Sie schaffte es kaum, Eoshans eindringlichen Blick zu erwidern. "Du überanstrengst dich doch nicht wieder Liasanya?" fragte diese schon fast drohend und dunkel. "Wir haben doch eben erst heute Vormittag darüber gesprochen." Hastig schüttelte Lia den Kopf.
"Nein, es geht schon. Sescha kann es sich dann ja nachher noch einmal ansehen", beteuerte sie und nach einem letzten langen Blick, nickte die Königin schliesslich. "In Ordnung. Ich werde später noch einmal vorbei sehen."

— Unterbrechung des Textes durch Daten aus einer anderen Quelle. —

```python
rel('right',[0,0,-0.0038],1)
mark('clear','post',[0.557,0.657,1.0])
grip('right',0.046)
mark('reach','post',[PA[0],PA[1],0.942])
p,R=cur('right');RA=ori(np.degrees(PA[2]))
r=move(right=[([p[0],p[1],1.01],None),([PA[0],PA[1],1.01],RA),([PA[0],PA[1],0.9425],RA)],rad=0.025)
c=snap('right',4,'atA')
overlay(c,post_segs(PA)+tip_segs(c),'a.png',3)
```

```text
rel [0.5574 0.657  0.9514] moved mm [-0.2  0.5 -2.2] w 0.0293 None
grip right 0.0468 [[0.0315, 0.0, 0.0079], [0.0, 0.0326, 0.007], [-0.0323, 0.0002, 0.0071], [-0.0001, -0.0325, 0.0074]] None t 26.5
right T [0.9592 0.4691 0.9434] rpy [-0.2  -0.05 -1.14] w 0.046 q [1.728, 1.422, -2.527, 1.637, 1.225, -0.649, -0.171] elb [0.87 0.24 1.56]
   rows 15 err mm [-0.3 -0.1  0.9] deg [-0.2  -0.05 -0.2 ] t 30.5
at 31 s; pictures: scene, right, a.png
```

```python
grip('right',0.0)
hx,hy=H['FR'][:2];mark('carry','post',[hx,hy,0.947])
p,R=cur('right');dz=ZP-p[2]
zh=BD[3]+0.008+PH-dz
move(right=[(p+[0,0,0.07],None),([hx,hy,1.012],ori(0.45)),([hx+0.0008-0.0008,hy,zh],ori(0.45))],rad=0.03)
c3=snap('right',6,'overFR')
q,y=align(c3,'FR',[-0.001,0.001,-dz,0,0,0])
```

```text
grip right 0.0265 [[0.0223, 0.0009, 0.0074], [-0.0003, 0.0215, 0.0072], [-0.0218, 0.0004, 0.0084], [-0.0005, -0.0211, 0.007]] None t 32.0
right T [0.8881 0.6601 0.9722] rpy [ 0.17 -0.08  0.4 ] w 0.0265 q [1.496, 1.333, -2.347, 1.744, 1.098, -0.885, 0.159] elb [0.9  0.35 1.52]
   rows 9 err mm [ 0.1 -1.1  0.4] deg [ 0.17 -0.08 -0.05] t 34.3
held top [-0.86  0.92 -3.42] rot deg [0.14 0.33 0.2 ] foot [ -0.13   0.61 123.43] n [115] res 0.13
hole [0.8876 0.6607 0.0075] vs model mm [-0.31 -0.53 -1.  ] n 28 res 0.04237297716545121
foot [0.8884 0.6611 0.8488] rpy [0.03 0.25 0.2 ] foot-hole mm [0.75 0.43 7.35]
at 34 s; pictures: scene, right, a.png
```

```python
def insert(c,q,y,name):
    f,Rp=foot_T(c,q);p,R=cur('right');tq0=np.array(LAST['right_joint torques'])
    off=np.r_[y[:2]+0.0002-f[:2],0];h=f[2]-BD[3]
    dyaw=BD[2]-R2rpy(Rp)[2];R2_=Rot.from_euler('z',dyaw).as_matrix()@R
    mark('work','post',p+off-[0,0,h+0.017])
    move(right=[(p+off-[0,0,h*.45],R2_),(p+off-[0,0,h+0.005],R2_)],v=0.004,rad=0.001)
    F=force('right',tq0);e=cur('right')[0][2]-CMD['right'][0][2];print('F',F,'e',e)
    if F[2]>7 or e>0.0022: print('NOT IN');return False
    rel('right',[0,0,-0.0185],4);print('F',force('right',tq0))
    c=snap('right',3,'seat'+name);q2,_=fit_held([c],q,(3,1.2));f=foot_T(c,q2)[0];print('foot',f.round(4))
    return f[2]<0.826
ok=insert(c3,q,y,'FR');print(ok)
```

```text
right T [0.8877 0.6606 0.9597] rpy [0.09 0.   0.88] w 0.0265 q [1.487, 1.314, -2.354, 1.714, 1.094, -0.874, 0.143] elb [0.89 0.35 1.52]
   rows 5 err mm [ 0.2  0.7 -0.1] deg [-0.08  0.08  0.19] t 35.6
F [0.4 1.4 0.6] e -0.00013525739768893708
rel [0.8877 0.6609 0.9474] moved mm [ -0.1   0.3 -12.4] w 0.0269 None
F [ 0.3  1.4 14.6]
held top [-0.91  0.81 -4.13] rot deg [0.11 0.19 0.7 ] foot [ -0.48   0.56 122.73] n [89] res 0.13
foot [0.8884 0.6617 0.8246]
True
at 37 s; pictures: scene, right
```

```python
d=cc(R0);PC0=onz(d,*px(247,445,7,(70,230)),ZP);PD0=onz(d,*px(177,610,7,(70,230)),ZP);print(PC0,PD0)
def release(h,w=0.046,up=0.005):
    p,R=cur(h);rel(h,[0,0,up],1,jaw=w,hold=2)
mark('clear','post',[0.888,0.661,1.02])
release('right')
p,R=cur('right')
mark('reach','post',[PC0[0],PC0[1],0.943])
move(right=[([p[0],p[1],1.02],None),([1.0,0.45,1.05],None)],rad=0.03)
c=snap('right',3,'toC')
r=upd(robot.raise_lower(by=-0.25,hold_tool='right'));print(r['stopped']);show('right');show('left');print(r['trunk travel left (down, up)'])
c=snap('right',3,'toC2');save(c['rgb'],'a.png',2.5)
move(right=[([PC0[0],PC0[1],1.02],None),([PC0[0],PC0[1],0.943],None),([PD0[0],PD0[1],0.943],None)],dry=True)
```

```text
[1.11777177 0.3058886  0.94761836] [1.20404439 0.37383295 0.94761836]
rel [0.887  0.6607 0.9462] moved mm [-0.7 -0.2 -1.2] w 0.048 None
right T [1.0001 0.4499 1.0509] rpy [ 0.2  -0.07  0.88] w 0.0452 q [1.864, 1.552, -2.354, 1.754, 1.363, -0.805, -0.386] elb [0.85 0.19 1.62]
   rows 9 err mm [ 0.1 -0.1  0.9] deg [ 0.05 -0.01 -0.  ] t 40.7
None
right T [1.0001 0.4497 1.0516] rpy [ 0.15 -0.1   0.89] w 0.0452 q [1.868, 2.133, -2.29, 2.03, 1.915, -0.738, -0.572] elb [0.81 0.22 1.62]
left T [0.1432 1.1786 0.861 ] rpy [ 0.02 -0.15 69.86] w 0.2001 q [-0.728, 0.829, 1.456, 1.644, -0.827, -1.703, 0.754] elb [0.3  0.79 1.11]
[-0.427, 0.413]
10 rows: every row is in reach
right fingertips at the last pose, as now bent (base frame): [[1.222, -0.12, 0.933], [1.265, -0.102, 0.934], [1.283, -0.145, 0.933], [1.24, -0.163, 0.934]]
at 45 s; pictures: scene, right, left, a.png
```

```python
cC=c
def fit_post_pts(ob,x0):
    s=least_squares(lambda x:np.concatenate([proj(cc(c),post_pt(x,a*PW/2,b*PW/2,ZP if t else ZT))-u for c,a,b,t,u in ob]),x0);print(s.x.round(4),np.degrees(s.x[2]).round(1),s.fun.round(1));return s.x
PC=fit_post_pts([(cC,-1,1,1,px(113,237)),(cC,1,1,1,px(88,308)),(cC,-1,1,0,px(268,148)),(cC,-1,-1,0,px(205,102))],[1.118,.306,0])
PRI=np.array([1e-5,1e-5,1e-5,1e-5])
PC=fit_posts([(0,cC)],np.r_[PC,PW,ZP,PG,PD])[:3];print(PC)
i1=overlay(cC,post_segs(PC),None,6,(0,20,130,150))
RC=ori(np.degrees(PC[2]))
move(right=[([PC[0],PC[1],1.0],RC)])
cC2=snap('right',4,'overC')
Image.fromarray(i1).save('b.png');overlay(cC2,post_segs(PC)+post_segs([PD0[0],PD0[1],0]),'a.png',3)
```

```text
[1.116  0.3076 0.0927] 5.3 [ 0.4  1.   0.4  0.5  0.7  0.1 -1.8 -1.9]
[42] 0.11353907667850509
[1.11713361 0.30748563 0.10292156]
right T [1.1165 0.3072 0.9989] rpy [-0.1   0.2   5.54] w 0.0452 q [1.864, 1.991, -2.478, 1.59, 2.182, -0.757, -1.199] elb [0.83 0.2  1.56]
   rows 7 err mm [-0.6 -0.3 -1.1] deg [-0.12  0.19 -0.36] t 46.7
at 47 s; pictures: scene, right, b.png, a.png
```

Der Heilerin blieb nichts anderes mehr übrig, als schwach mit dem Kopf zu nicken und zu zu sehen, wie Eoshan die Krankenstation verlies. Ihre Knie waren ganz weich geworden und sie setzte sich erst einmal auf den Stuhl, den Merion vorhin herbei geholt hatte. Dann schloss sie ihre Augen und atmete ein paar mal tief durch. Ihre Hände zitterten. Lia hatte der Ausstrahlung und Kraft der Königin nicht viel entgegen zu setzen und wenn Eoshan dies selten genug einmal einsetzte, dann tat sie es richtig. Dann konnte man ganz Dea al Mon in ihr spüren und das war sehr überwältigend und atemberaubend.